Hello there. Corinna Laughlin here with the Poem of the Week.
 
This week, we’re reading a poem by Lawrence Ferlinghetti. Scott Webster will read “Constantly Risking Absurdity,” and then I’ll be back with some brief commentary.
 
Thank you, Scott.
 
Obviously, this poem by Lawrence Ferlinghetti is not a religious poem. But it’s one of my favorite poems about poetry, and since we’ve spent a lot of time reflecting on poems, it seems like a good fit for our series.
 
Lawrence Ferlinghetti was born in 1919. He was famous as a poet, a publisher of poetry, and a bookseller—he was the cofounder of the famous City Lights bookshop in San Francisco. Ferlinghetti is often considered one of the “Beat” poets, though he always insisted he was not a Beat himself. Nevertheless, as the publisher of Allan Ginsberg and Jack Kerouac, among others, he was certainly part of the movement. Ferlinghetti died earlier this year at the age of 101.
 
In this poem from Ferlinghetti’s most famous collection, Coney Island of the Mind, Ferlinghetti is writing about the art of poetry itself. The poem is an extended metaphor, comparing the poet to a circus performer.
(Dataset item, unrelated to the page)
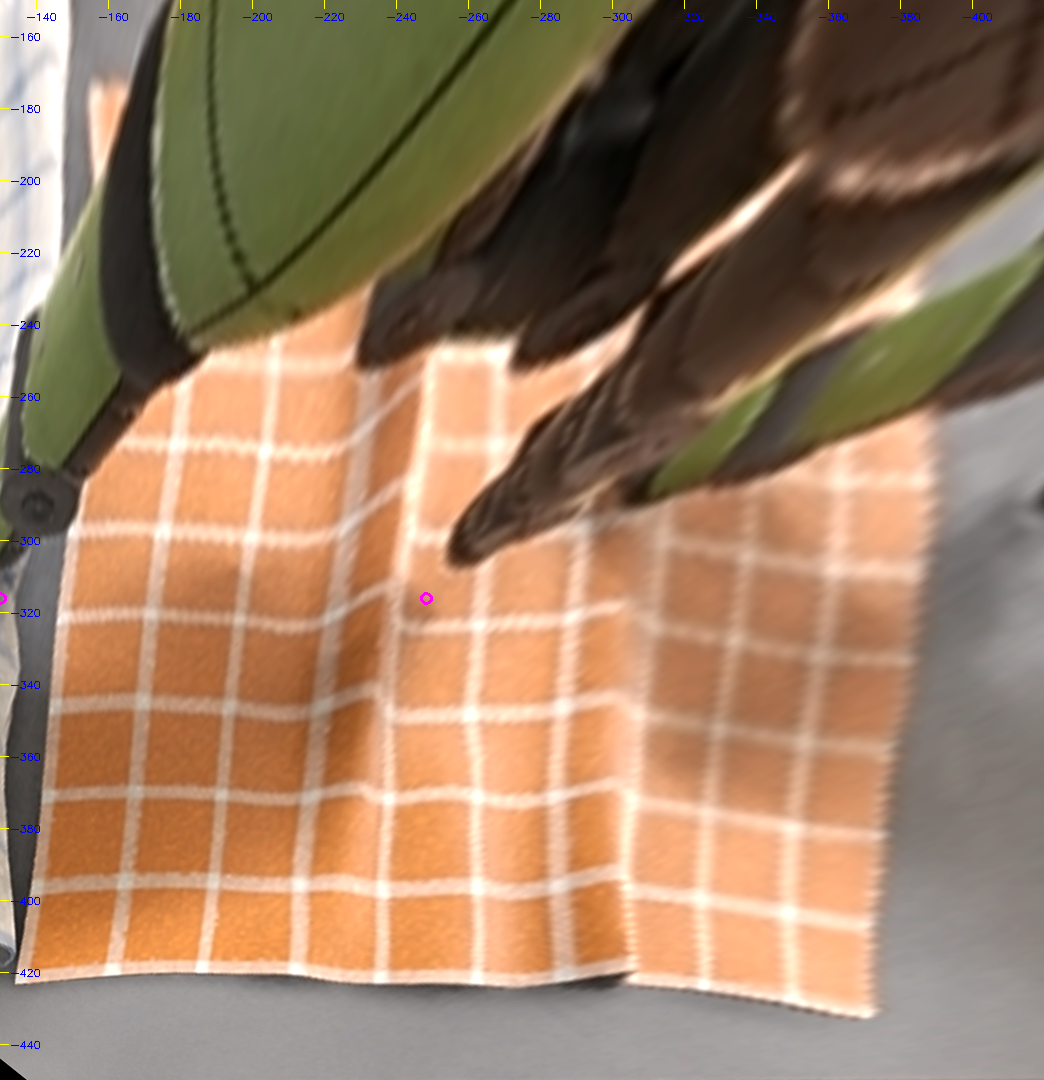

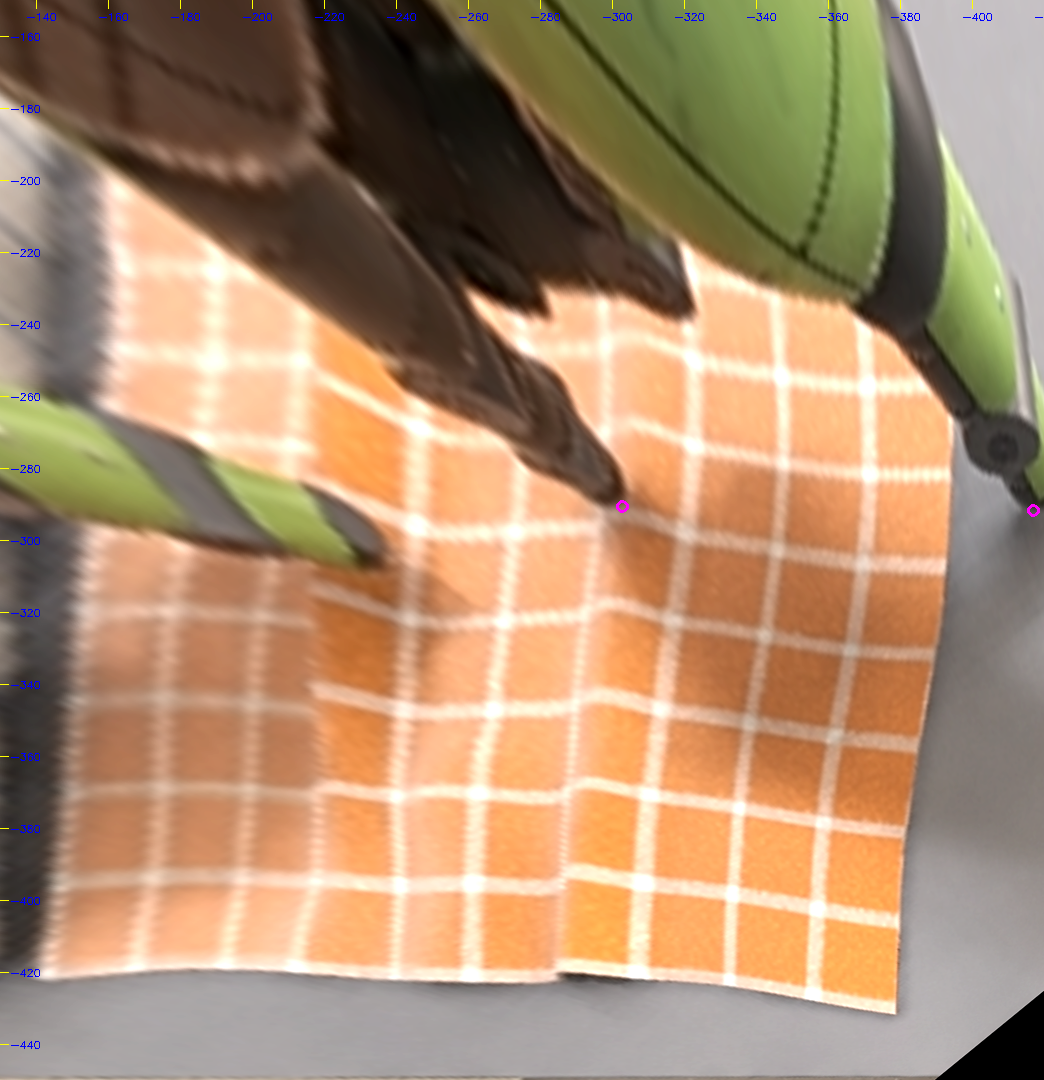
It’s a surprising move, a mix of popular culture with high art—which is exactly his point. Ferlinghetti’s mantra was that “art should be accessible to all people, not just a handful of highly educated intellectuals,” and that “truth is not the secret of a few.”
 
That being said, this is quite a sophisticated poem. “Constantly risking absurdity / and death / whenever he performs / above the heads / of his audience / the poet like an acrobat / climbs on rime / to a high wire of his own making.” Just as the acrobat takes risks every time he steps on the high wire, so does the poet. I love the juxtaposition of “absurdity / and death.” If the acrobat makes a mistake, he might look very silly – or he might die. For Ferlinghetti, the stakes are high for the poet as well – “absurdity / and death.”
 
Ferlinghetti cleverly uses poetic wordplay, as he describes the poet climbing “on rime,” “balancing on eyebeams / above a sea of faces,” performing “sleight-of-foot tricks / and other high theatrics.” In poetry, there is art, performance, and play. And, as Ferlinghetti suggests here, there is also an element of deception—“sleight-of-foot tricks.” (“Foot,” of course, is a poetic term, used in counting the stressed and unstressed syllables of a poem.) Poetry is, in a way, a magic trick—a game.
 
But it is a serious game. As Ferlinghetti says, the poet dances on the high wire, but “all without mistaking / any thing / for what it may not be.” The poet may play “tricks,” but never loses sight of things as they really are. The acrobat may seem to be playing around, improvising, but, of course, every move is choreographed. In the same way, the poet is “the super realist / who must perforce perceive / taut truth / before the taking of each stance or step.” We think of poets as dreamy types, but Ferlinghetti rejects that idea. The poet is the “realist,” and everything he does comes from his clear-sighted recognition of “taut truth.”
 
But there’s more. “Taut truth” is the sure way “toward that still higher perch / where Beauty stands and waits / with gravity / to start her death-defying leap.” This acrobatic performance is not a solo act; the poet’s task is to catch Beauty.
 
Ferlinghetti’s poem ends, quite literally, in mid-air, with the poet reaching out to catch the “fair eternal form” of Beauty, which he “may or may not” do. The end of the poem brings us back to the opening line: “Constantly risking absurdity.” We see the poet, an absurd figure, “a little charleychaplin man,” and we’re unsure whether he will catch Beauty, or land in absurdity.
 
It seems as though Beauty also risks absurdity, in a way – we see her “spreadeagled in the empty air / of existence,” obviously trusting and hoping that the poet will catch her—meeting him halfway.
 
To be a poet, to write a poem, is to take a risk—the risk of falling flat, the risk of absurdity. But Ferlinghetti’s poem also captures the immense possibility of poetry. As we’ve seen with so many of the poems we’ve looked at in this series, when the poet makes that connection and catches Beauty, we get a glimpse of something eternal—something we would otherwise have missed—and the results are amazing.